Even if it doesn't I'm sure you can get a simmilar behaviour either by reimplementing the delegate (if the view doesn't fill the background of its items before calling the delegate) or by reimplementing the view (if the view destroys the background of its items).
In the former case you just need to change the rectangle used to paint the display role of the first column and do nothing for the second column. If latter is the case, you need to stop the view from painting the first column of the top level items and modify the rectangle before calling the delegate. I guess that's more or less what setSpanning does anyway.

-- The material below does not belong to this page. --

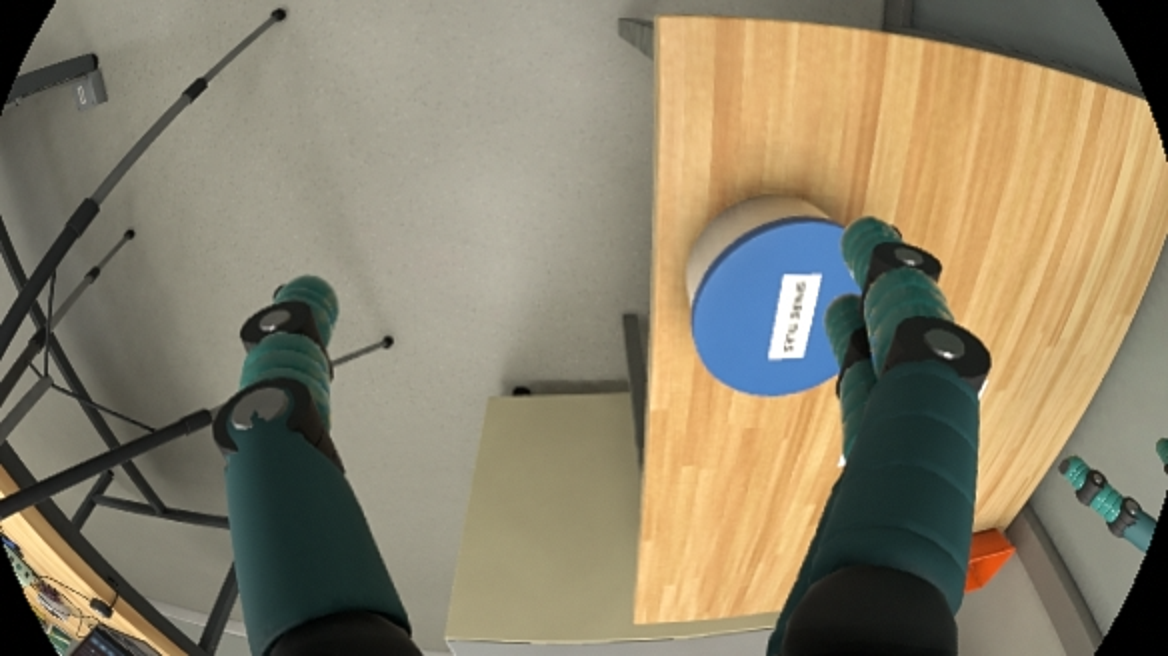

And if that doesn't fit your needs (or is impossible to achieve) maybe you can simply have a single column in the view and separate the attribute names from values using a custom delegate?

Paalrammer
6th February 2007, 17:02
Aha, thanks. I think I know what to do now. Time to dig deeper into QT I guess.
Maybe I should have asked how to override the QTreeView behaviour in the first place :-)

p

wysota
6th February 2007, 17:40
Time to dig deeper into QT I guess.
QT = QuickTime(R) by Apple
Qt = Quasar toolkit (or other legendary explanation of "Q toolkit" name) by Trolltech.

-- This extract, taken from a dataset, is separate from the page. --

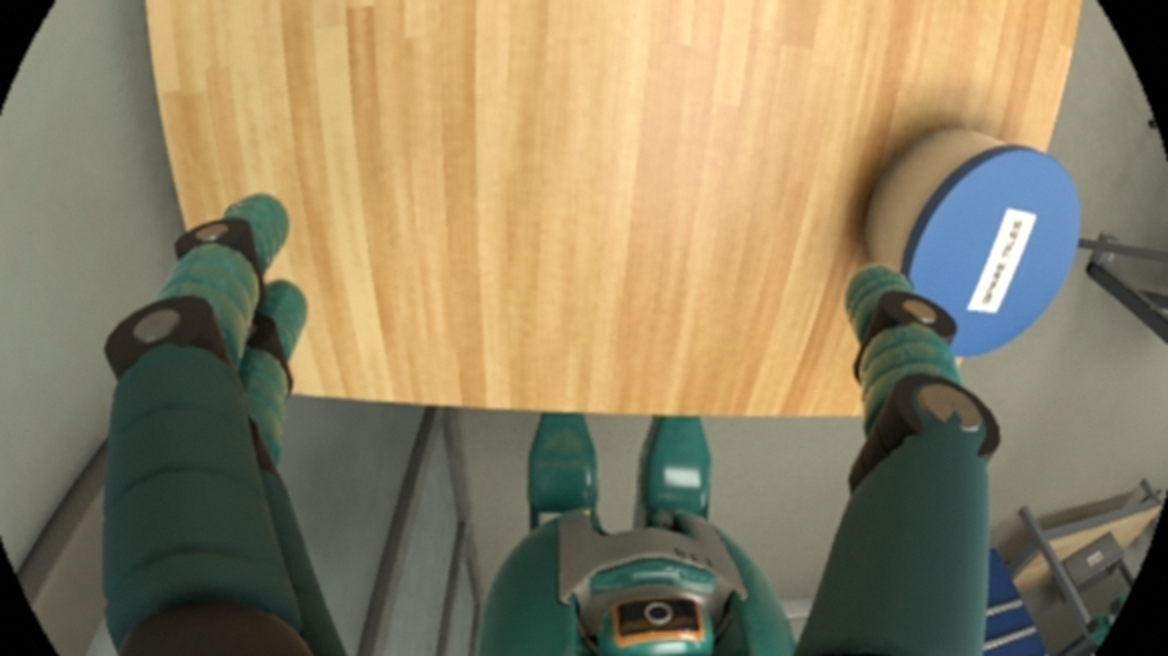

Maybe I should have asked how to override the QTreeView behaviour in the first place :-)
Maybe you should have :)

Paalrammer
13th February 2007, 14:53
Just a quick note to tell the people about my next steps/

Apparently VMWare is free nowadays, so I installed Linux and did some speed tests. Although the screen driver is very slow, the app with 250 buttons acts very fast under Linux. However when I try my complete program the widget drawing is even slower than on Windows. So as Wysota told me, it is not a good idea to draw too many widgets.

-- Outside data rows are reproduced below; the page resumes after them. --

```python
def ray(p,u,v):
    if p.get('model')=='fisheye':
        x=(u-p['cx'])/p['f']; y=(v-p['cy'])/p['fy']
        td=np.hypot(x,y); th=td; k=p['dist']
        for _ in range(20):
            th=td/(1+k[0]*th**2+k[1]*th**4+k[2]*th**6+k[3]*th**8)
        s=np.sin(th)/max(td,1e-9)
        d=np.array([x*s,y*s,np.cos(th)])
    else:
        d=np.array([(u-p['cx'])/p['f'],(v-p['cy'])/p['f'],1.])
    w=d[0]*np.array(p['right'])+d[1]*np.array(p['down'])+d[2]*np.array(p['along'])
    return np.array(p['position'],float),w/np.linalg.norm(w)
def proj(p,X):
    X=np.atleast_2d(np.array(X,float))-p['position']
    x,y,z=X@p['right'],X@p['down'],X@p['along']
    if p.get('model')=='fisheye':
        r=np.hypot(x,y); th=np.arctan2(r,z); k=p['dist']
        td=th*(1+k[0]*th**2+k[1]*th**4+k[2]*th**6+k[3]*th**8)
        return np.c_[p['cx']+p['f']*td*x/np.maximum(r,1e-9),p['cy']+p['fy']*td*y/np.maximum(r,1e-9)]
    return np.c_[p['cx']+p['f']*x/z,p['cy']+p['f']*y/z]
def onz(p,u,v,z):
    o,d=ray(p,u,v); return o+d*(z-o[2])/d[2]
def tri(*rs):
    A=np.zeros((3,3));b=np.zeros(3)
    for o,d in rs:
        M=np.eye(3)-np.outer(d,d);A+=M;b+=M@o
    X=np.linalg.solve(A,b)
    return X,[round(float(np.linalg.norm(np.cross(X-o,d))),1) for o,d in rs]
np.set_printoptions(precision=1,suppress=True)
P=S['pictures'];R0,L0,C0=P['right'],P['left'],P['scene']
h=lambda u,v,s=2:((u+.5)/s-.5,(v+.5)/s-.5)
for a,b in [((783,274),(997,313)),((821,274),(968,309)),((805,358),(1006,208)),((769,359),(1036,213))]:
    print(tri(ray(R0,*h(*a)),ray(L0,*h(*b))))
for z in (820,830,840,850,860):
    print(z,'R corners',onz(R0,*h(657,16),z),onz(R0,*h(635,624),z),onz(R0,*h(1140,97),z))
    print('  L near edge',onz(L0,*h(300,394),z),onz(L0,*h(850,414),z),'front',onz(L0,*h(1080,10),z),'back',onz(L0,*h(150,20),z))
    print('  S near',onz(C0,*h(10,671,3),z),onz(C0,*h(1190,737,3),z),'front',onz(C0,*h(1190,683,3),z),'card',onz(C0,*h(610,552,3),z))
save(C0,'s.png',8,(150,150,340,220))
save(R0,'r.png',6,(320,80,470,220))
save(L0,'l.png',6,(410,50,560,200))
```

I have tried extending the behaviour of the QTreeView class by having items span more than one column, but failed miserably. Though I had a lot of fun trying. And some nice effects.

So, in the end I thought it would be better to check if the snapshots for Qt 4.3 had the desired "span" featured and they did. Compilation under Linux was easy, Windows with Visual C++ was a bit annoying, but I now have the desired behaviour out of the box. Yeah. Thanks for all the help.

VireX
14th February 2007, 06:20
QT = QuickTime(R) by Apple
Qt = Quasar toolkit (or other legendary explanation of "Q toolkit" name) by Trolltech.


Maybe you should have :)

who the hell uses quicktime except when viewing some idiots website?

jpn
14th February 2007, 06:52
who the hell uses quicktime except when viewing some idiots website?
The point was that people tend to mix them up. This forum focuses on Qt, not on QT. Which are two different things..

VireX
14th February 2007, 18:41
obviously, why would we discuss QT in here?

wysota
14th February 2007, 18:57
obviously, why would we discuss QT in here?

We wouldn't, but many people write "QT" when referring to "Qt", so sometimes we tend to point out that difference.